Commercial litigation is an umbrella term that covers a number of distinct business-related issues and disputes. This article provides general information on a number of common commercial litigation situations. Being involved in any sort of commercial dispute can have a negative impact on your business and on your individual livelihood. A commercial litigation attorney at Sanders & Parks, P.C. in Phoenix, AZ, can assist you with any of the following issues.

Contract disputes

Contract disputes can arise in a number of situations — from a supplier's failure to deliver goods to your company according to the terms of your agreement to a dispute with a former employee over a non-compete agreement or employment contract. A contract is a legally enforceable agreement between two or more parties that creates an obligation to do or not do particular things. Once a valid contract exists, a party is under the duty to perform the agreed upon contractual duty. A breach of contract occurs when a party fails to perform. In a breach of contract action, the main remedies that the non-breaching party may pursue depend largely on the injury suffered. Some remedies include: damages aimed at putting the non-breaching party in the position that it would have been but for the breach, specific performance, cancellation and restitution and quasi-contractual remedies.

Tortious interference

Generally, business torts are claims for either intentional or negligent wrongdoing in a business relationship. These claims can be based either on statutes or on common law. One such tort is known as interference with contract or interference with prospective economic advantage. Though the elements of this tort vary from state to state, generally, a plaintiff must establish the existence of a contract or some economic relationship between the plaintiff and a third party; that the defendant knows about that relationship; intent by the defendant to disrupt or harm that relationship; actual disruption of the relationship; and damage to the plaintiff. Other business torts include unfair competition and conversion.

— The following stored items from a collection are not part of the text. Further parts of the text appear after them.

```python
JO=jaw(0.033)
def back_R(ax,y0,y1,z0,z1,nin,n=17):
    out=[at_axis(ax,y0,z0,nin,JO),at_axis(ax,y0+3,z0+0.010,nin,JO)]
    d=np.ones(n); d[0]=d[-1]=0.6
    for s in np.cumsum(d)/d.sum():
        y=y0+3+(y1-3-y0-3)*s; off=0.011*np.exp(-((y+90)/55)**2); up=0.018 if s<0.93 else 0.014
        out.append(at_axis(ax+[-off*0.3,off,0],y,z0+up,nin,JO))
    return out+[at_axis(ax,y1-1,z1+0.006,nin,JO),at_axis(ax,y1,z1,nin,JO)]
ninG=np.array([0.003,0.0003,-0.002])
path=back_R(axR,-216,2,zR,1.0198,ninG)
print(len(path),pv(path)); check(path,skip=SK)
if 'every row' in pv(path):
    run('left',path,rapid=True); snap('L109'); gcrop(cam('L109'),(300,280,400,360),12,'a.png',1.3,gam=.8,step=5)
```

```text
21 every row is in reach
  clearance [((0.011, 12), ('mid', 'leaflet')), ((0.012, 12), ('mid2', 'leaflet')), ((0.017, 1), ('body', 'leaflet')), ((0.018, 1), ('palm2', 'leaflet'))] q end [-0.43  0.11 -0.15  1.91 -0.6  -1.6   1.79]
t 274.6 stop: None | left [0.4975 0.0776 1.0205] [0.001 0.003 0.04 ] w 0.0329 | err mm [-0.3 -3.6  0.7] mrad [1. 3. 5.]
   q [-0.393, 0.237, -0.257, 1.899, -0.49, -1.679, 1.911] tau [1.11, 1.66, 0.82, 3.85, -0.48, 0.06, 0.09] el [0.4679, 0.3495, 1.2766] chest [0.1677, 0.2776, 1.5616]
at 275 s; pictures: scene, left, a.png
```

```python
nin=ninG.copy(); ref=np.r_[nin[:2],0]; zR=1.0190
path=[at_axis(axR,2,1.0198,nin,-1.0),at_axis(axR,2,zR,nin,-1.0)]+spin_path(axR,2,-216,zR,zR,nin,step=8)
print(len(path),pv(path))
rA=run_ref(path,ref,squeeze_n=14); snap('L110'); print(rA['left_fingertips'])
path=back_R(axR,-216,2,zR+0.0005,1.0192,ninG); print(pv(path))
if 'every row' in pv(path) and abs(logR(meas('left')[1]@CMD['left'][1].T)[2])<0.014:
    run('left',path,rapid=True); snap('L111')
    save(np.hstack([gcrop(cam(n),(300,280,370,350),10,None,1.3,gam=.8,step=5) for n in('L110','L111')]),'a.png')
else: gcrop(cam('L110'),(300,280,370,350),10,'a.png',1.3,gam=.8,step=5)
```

Antitrust and trade regulation

Generally, antitrust laws prohibit anticompetitive behavior and unfair business practices that harm consumers and businesses. Two of the main federal antitrust laws are the Sherman Act and the Robinson-Patman Act. Section 1 of the Sherman Act prohibits any contract, combination or conspiracy that restrains trade unreasonably. Section 2 of the Sherman Act makes it unlawful for companies to monopolize or attempt to monopolize trade or commerce. The Robinson-Patman Act prohibits price discrimination that threatens to harm competition. In order for the Robinson-Patman Act to be implicated, there must be two or more sales, by the same seller, of commodities of like grade and quality, that occurred reasonably close in time, with a difference in price, to two or more different purchasers for use, consumption or resale within the United States or any territory thereof, which may result in competitive injury.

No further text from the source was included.